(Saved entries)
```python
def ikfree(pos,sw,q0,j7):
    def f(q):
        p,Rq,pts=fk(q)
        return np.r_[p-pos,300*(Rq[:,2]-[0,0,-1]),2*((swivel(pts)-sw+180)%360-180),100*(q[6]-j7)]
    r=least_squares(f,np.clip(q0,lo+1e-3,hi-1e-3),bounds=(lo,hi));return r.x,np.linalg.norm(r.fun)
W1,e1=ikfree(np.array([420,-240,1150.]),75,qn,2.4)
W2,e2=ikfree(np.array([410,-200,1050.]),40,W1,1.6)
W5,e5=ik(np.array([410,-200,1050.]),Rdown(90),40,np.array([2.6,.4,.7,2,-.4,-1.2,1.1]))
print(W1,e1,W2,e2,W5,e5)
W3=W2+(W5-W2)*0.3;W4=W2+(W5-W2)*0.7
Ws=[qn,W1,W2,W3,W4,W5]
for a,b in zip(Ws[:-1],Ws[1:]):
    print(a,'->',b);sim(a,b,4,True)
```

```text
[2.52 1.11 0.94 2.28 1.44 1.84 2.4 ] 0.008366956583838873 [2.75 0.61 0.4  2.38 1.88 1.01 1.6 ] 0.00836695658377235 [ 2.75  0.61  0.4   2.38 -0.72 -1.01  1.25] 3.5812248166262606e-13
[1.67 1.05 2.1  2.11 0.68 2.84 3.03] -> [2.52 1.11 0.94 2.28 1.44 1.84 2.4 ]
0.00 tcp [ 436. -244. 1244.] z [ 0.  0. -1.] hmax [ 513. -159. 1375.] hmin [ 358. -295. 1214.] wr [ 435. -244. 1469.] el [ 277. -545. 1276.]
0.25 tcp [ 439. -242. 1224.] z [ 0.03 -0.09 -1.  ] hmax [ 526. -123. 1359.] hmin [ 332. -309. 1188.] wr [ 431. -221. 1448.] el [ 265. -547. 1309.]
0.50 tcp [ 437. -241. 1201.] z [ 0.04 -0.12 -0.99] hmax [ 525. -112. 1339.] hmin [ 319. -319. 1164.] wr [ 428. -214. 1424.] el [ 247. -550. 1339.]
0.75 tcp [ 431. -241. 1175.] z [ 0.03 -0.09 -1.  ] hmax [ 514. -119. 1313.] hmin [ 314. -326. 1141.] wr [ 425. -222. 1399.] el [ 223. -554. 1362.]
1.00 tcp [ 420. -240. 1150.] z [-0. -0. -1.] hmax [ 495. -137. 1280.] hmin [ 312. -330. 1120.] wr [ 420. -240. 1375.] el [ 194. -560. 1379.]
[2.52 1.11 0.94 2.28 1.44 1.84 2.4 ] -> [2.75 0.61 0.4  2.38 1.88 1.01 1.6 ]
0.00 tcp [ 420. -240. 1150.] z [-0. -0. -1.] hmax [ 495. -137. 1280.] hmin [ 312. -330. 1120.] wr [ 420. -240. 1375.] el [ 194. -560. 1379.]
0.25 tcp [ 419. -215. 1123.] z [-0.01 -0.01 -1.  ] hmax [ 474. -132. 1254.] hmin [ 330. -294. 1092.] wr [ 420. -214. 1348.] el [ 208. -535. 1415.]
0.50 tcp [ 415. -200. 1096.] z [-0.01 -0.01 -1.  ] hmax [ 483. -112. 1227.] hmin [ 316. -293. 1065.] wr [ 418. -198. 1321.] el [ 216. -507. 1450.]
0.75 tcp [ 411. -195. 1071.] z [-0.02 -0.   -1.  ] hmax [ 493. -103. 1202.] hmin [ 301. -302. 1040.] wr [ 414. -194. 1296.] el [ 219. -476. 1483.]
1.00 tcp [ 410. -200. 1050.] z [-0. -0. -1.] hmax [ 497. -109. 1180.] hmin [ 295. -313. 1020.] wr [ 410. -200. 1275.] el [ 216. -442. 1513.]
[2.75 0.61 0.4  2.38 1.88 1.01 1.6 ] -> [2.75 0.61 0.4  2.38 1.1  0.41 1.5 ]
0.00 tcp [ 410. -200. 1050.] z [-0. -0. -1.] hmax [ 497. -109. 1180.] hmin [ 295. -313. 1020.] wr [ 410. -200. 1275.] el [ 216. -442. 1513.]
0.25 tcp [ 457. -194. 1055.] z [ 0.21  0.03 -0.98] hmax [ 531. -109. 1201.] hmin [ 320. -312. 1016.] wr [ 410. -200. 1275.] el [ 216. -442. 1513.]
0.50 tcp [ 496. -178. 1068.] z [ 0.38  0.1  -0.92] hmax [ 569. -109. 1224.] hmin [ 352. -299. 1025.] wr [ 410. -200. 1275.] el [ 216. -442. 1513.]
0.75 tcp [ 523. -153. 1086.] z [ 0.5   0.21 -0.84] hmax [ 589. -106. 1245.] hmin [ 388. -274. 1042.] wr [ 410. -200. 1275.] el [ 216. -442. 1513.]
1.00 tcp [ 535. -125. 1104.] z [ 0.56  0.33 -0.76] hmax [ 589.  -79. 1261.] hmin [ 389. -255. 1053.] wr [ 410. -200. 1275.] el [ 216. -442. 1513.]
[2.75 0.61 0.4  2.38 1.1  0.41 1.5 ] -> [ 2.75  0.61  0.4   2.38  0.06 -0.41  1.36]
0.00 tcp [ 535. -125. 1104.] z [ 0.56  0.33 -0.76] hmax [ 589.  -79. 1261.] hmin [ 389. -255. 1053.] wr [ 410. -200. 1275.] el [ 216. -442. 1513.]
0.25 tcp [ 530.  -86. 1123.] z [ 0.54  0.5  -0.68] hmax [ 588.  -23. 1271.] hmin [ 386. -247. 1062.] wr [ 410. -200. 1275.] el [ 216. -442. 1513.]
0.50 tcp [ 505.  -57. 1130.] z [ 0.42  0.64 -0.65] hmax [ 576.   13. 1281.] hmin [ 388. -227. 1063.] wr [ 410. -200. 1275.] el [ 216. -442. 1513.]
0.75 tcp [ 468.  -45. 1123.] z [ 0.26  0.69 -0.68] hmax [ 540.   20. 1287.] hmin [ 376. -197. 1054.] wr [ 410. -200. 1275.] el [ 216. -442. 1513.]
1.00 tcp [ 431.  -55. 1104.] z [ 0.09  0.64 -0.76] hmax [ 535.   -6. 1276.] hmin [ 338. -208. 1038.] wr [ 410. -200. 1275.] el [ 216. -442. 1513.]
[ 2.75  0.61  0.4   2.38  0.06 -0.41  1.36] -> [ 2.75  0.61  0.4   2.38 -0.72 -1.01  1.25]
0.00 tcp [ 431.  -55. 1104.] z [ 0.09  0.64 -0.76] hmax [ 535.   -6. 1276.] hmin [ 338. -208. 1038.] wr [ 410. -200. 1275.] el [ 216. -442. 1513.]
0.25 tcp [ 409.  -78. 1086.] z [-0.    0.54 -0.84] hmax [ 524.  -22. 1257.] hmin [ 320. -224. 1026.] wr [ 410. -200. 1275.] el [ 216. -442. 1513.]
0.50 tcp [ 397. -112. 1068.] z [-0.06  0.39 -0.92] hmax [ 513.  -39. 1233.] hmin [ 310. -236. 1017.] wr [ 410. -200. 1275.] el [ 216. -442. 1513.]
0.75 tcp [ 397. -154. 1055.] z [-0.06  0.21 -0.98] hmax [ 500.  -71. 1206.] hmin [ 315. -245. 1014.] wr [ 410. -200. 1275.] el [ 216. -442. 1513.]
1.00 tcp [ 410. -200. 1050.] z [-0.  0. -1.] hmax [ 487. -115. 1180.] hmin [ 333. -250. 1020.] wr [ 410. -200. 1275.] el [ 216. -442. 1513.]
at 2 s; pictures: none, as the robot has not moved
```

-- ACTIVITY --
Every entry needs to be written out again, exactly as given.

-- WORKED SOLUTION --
```python
def ikfree(pos,sw,q0,j7):
    def f(q):
        p,Rq,pts=fk(q)
        return np.r_[p-pos,300*(Rq[:,2]-[0,0,-1]),2*((swivel(pts)-sw+180)%360-180),100*(q[6]-j7)]
    r=least_squares(f,np.clip(q0,lo+1e-3,hi-1e-3),bounds=(lo,hi));return r.x,np.linalg.norm(r.fun)
W1,e1=ikfree(np.array([420,-240,1150.]),75,qn,2.4)
W2,e2=ikfree(np.array([410,-200,1050.]),40,W1,1.6)
W5,e5=ik(np.array([410,-200,1050.]),Rdown(90),40,np.array([2.6,.4,.7,2,-.4,-1.2,1.1]))
print(W1,e1,W2,e2,W5,e5)
W3=W2+(W5-W2)*0.3;W4=W2+(W5-W2)*0.7
Ws=[qn,W1,W2,W3,W4,W5]
for a,b in zip(Ws[:-1],Ws[1:]):
    print(a,'->',b);sim(a,b,4,True)
```

```text
[2.52 1.11 0.94 2.28 1.44 1.84 2.4 ] 0.008366956583838873 [2.75 0.61 0.4  2.38 1.88 1.01 1.6 ] 0.00836695658377235 [ 2.75  0.61  0.4   2.38 -0.72 -1.01  1.25] 3.5812248166262606e-13
[1.67 1.05 2.1  2.11 0.68 2.84 3.03] -> [2.52 1.11 0.94 2.28 1.44 1.84 2.4 ]
0.00 tcp [ 436. -244. 1244.] z [ 0.  0. -1.] hmax [ 513. -159. 1375.] hmin [ 358. -295. 1214.] wr [ 435. -244. 1469.] el [ 277. -545. 1276.]
0.25 tcp [ 439. -242. 1224.] z [ 0.03 -0.09 -1.  ] hmax [ 526. -123. 1359.] hmin [ 332. -309. 1188.] wr [ 431. -221. 1448.] el [ 265. -547. 1309.]
0.50 tcp [ 437. -241. 1201.] z [ 0.04 -0.12 -0.99] hmax [ 525. -112. 1339.] hmin [ 319. -319. 1164.] wr [ 428. -214. 1424.] el [ 247. -550. 1339.]
0.75 tcp [ 431. -241. 1175.] z [ 0.03 -0.09 -1.  ] hmax [ 514. -119. 1313.] hmin [ 314. -326. 1141.] wr [ 425. -222. 1399.] el [ 223. -554. 1362.]
1.00 tcp [ 420. -240. 1150.] z [-0. -0. -1.] hmax [ 495. -137. 1280.] hmin [ 312. -330. 1120.] wr [ 420. -240. 1375.] el [ 194. -560. 1379.]
[2.52 1.11 0.94 2.28 1.44 1.84 2.4 ] -> [2.75 0.61 0.4  2.38 1.88 1.01 1.6 ]
0.00 tcp [ 420. -240. 1150.] z [-0. -0. -1.] hmax [ 495. -137. 1280.] hmin [ 312. -330. 1120.] wr [ 420. -240. 1375.] el [ 194. -560. 1379.]
0.25 tcp [ 419. -215. 1123.] z [-0.01 -0.01 -1.  ] hmax [ 474. -132. 1254.] hmin [ 330. -294. 1092.] wr [ 420. -214. 1348.] el [ 208. -535. 1415.]
0.50 tcp [ 415. -200. 1096.] z [-0.01 -0.01 -1.  ] hmax [ 483. -112. 1227.] hmin [ 316. -293. 1065.] wr [ 418. -198. 1321.] el [ 216. -507. 1450.]
0.75 tcp [ 411. -195. 1071.] z [-0.02 -0.   -1.  ] hmax [ 493. -103. 1202.] hmin [ 301. -302. 1040.] wr [ 414. -194. 1296.] el [ 219. -476. 1483.]
1.00 tcp [ 410. -200. 1050.] z [-0. -0. -1.] hmax [ 497. -109. 1180.] hmin [ 295. -313. 1020.] wr [ 410. -200. 1275.] el [ 216. -442. 1513.]
[2.75 0.61 0.4  2.38 1.88 1.01 1.6 ] -> [2.75 0.61 0.4  2.38 1.1  0.41 1.5 ]
0.00 tcp [ 410. -200. 1050.] z [-0. -0. -1.] hmax [ 497. -109. 1180.] hmin [ 295. -313. 1020.] wr [ 410. -200. 1275.] el [ 216. -442. 1513.]
0.25 tcp [ 457. -194. 1055.] z [ 0.21  0.03 -0.98] hmax [ 531. -109. 1201.] hmin [ 320. -312. 1016.] wr [ 410. -200. 1275.] el [ 216. -442. 1513.]
0.50 tcp [ 496. -178. 1068.] z [ 0.38  0.1  -0.92] hmax [ 569. -109. 1224.] hmin [ 352. -299. 1025.] wr [ 410. -200. 1275.] el [ 216. -442. 1513.]
0.75 tcp [ 523. -153. 1086.] z [ 0.5   0.21 -0.84] hmax [ 589. -106. 1245.] hmin [ 388. -274. 1042.] wr [ 410. -200. 1275.] el [ 216. -442. 1513.]
1.00 tcp [ 535. -125. 1104.] z [ 0.56  0.33 -0.76] hmax [ 589.  -79. 1261.] hmin [ 389. -255. 1053.] wr [ 410. -200. 1275.] el [ 216. -442. 1513.]
[2.75 0.61 0.4  2.38 1.1  0.41 1.5 ] -> [ 2.75  0.61  0.4   2.38  0.06 -0.41  1.36]
0.00 tcp [ 535. -125. 1104.] z [ 0.56  0.33 -0.76] hmax [ 589.  -79. 1261.] hmin [ 389. -255. 1053.] wr [ 410. -200. 1275.] el [ 216. -442. 1513.]
0.25 tcp [ 530.  -86. 1123.] z [ 0.54  0.5  -0.68] hmax [ 588.  -23. 1271.] hmin [ 386. -247. 1062.] wr [ 410. -200. 1275.] el [ 216. -442. 1513.]
0.50 tcp [ 505.  -57. 1130.] z [ 0.42  0.64 -0.65] hmax [ 576.   13. 1281.] hmin [ 388. -227. 1063.] wr [ 410. -200. 1275.] el [ 216. -442. 1513.]
0.75 tcp [ 468.  -45. 1123.] z [ 0.26  0.69 -0.68] hmax [ 540.   20. 1287.] hmin [ 376. -197. 1054.] wr [ 410. -200. 1275.] el [ 216. -442. 1513.]
1.00 tcp [ 431.  -55. 1104.] z [ 0.09  0.64 -0.76] hmax [ 535.   -6. 1276.] hmin [ 338. -208. 1038.] wr [ 410. -200. 1275.] el [ 216. -442. 1513.]
[ 2.75  0.61  0.4   2.38  0.06 -0.41  1.36] -> [ 2.75  0.61  0.4   2.38 -0.72 -1.01  1.25]
0.00 tcp [ 431.  -55. 1104.] z [ 0.09  0.64 -0.76] hmax [ 535.   -6. 1276.] hmin [ 338. -208. 1038.] wr [ 410. -200. 1275.] el [ 216. -442. 1513.]
0.25 tcp [ 409.  -78. 1086.] z [-0.    0.54 -0.84] hmax [ 524.  -22. 1257.] hmin [ 320. -224. 1026.] wr [ 410. -200. 1275.] el [ 216. -442. 1513.]
0.50 tcp [ 397. -112. 1068.] z [-0.06  0.39 -0.92] hmax [ 513.  -39. 1233.] hmin [ 310. -236. 1017.] wr [ 410. -200. 1275.] el [ 216. -442. 1513.]
0.75 tcp [ 397. -154. 1055.] z [-0.06  0.21 -0.98] hmax [ 500.  -71. 1206.] hmin [ 315. -245. 1014.] wr [ 410. -200. 1275.] el [ 216. -442. 1513.]
1.00 tcp [ 410. -200. 1050.] z [-0.  0. -1.] hmax [ 487. -115. 1180.] hmin [ 333. -250. 1020.] wr [ 410. -200. 1275.] el [ 216. -442. 1513.]
at 2 s; pictures: none, as the robot has not moved
```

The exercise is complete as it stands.